Concernant la sélection naturelle ou la lutte pour l’existence dans la nature Darwin souligne : "Nous contemplons la nature brillante de beauté et de bonheur, et nous remarquons souvent une surabondance d’alimentation ; mais nous ne voyons pas, ou nous oublions, que les oiseaux, qui chantent perchés nonchalamment sur une branche, se nourrissent principalement d’insectes ou de graines, et que, ce faisant, ils détruisent continuellement des êtres vivants. Nous oublions que des oiseaux carnassiers ou des bêtes de proie sont aux aguets pour détruire des quantités considérables de ces charmants chanteurs, et pour dévorer leurs œufs ou leurs petits ; nous ne nous rappelons pas toujours que, s’il y a en certains moments surabondance d’alimentation, il n’en est pas de même pendant toutes les saisons de chaque année"(1).

Or selon Al-Ghazali, cette réalité que l’on traduit communément par loi de la jungle n’en est pas une, vu la sagesse et la justice divines dans le règne de l’univers où Dieu (le Très-Haut) a mis chaque chose à la place qui lui convenait en la faisant tendre vers sa perfection, par une assimilation, des créatures moins parfaites par celles qui leurs sont supérieures. Voici ce qu’il dit à cet effet : La perfection (kamal) de la plante consiste en ce qu’elle soit un aliment pour celui qui est au-dessus d’elle en rang à savoir l’animal, c’est en cela qu’il y a sa subsistance plutôt que de se reproduire en donnant un élément qui lui est semblable ; en effet telle est sa perfection.
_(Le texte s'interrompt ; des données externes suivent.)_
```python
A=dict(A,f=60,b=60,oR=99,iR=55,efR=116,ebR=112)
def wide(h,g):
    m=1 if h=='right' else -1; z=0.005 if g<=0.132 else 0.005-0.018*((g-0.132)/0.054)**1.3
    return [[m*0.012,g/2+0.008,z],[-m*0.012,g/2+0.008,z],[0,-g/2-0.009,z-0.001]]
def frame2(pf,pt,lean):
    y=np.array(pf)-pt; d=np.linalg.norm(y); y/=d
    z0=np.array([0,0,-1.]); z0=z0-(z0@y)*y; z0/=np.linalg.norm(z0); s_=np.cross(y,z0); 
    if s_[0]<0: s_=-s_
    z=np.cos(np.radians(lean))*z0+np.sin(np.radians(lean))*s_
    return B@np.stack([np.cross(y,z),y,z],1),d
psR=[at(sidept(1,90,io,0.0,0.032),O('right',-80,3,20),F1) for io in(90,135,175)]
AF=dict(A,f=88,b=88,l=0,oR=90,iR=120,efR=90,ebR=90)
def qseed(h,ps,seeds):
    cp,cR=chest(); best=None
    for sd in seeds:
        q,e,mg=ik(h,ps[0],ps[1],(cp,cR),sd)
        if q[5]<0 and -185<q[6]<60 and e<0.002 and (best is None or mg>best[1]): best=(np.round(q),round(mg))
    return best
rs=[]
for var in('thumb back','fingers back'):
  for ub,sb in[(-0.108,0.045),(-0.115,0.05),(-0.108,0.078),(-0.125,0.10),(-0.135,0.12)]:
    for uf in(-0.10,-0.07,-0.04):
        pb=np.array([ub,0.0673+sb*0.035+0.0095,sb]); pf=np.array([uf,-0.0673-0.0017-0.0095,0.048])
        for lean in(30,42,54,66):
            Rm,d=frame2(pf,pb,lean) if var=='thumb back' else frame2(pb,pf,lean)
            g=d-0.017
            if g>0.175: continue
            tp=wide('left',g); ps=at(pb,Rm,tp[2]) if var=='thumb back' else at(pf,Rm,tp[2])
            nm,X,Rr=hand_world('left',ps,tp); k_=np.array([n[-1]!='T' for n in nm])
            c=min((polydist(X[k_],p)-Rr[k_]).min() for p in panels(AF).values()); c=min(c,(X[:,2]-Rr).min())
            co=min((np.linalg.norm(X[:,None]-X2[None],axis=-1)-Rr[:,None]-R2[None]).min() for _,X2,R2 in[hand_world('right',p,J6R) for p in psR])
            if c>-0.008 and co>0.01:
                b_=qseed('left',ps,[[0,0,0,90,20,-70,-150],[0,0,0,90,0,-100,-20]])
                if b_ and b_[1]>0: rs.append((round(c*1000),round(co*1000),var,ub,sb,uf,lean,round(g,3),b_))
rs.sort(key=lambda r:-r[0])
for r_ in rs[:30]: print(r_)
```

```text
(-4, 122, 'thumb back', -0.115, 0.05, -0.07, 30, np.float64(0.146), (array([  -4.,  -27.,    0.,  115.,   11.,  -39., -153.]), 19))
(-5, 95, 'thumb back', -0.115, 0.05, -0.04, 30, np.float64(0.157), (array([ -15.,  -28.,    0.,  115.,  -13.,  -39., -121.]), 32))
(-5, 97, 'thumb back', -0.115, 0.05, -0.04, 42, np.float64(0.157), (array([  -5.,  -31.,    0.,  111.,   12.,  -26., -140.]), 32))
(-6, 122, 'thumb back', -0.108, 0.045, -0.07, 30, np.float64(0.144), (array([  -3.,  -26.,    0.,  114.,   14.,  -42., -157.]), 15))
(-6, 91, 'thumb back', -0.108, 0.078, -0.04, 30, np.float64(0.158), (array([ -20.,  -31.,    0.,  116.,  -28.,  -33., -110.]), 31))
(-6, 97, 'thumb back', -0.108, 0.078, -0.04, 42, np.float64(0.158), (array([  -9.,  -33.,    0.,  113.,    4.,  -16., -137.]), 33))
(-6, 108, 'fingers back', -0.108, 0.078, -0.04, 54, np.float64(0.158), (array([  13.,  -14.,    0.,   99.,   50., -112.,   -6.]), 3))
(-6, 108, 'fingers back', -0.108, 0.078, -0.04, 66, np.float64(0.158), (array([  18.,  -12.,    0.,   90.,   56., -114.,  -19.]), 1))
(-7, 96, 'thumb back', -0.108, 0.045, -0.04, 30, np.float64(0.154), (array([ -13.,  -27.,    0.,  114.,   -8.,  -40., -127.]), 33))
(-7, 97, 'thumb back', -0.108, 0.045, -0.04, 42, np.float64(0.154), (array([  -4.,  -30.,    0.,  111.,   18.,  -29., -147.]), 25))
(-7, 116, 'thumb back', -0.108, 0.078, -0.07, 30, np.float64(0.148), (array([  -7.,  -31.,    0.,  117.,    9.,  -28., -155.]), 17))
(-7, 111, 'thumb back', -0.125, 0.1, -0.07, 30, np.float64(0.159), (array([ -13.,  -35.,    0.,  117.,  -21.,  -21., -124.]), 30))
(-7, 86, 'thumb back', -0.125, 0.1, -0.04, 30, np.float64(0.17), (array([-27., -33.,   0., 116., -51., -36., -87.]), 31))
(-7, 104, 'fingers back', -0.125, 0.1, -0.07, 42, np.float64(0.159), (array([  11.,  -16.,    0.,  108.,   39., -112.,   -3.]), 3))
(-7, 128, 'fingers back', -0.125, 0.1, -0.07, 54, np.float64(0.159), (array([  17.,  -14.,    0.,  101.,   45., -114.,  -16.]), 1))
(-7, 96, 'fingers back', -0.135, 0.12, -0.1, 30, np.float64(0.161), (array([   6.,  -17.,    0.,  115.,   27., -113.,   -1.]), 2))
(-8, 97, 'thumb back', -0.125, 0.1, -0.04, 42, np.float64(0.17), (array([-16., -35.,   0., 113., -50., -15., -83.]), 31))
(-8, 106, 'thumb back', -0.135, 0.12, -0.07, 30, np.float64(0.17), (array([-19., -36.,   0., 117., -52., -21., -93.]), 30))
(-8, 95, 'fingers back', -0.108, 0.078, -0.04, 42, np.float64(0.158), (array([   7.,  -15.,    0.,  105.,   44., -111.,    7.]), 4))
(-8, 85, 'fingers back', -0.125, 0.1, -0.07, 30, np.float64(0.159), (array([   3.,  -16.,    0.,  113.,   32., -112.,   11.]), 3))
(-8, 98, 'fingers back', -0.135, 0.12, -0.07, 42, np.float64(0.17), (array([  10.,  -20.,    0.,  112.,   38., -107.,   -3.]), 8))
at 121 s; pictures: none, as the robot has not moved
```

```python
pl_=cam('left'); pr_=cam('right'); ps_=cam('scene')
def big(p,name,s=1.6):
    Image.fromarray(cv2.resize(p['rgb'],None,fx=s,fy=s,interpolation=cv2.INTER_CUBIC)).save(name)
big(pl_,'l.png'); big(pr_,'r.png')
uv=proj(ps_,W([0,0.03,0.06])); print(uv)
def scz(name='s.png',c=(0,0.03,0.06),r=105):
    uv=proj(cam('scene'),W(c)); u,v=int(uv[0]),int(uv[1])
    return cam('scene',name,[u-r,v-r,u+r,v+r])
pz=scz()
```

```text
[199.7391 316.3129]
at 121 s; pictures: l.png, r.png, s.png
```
Or il en va de même pour les animaux égorgés (al-hayawanat al madhbuha) par rapport à l’homme, et celui-ci par rapport aux Anges dans les jardins d’Eden ainsi que le Très-Haut dit : "De chaque porte, les Anges entrent auprès d’eux" (Coran, s : 13, v : 23).

Quant au fait que certains animaux sauvages servent de nourriture aux bêtes féroces, en effet ces dernières mêmes renferment des vertus et des utilités puissantes que connaissent bien les gouvernants (arbab as-siyasa) et les médecins.

L’exemple de quiconque s’étonne du fait que ces choses soient ordonnées d’une manière totale selon la nécessité de la détermination du Tout Puissant et Sage est pareil à l’aveugle qui entre dans une maison et bute contre les meubles placés dans la cour de la maison, puis dit aux habitants de la maison : "qu’est-ce qui vous a fait perdre la tête ? Pourquoi ne remettez-vous pas ces meubles à leurs places ? Pourquoi les laissez-vous sur la voie ?". On lui répond : "Certes ils sont à leurs places toutefois le problème vient de la cécité".

C’est également le cas de celui qui est atteint par l’anosmie, qui ne peut pas sentir les odeurs ; par conséquent il blâme celui qui a placé devant lui des plantes et des fruits très odoriférants puis dit : "Cela ne fait qu’encombrer le lieu seulement". On lui répond : "Le bois d’aloès renferme une vertu en dehors du fait de servir de combustible, toutefois ce qui empêche de la percevoir est l’anosmie"(2).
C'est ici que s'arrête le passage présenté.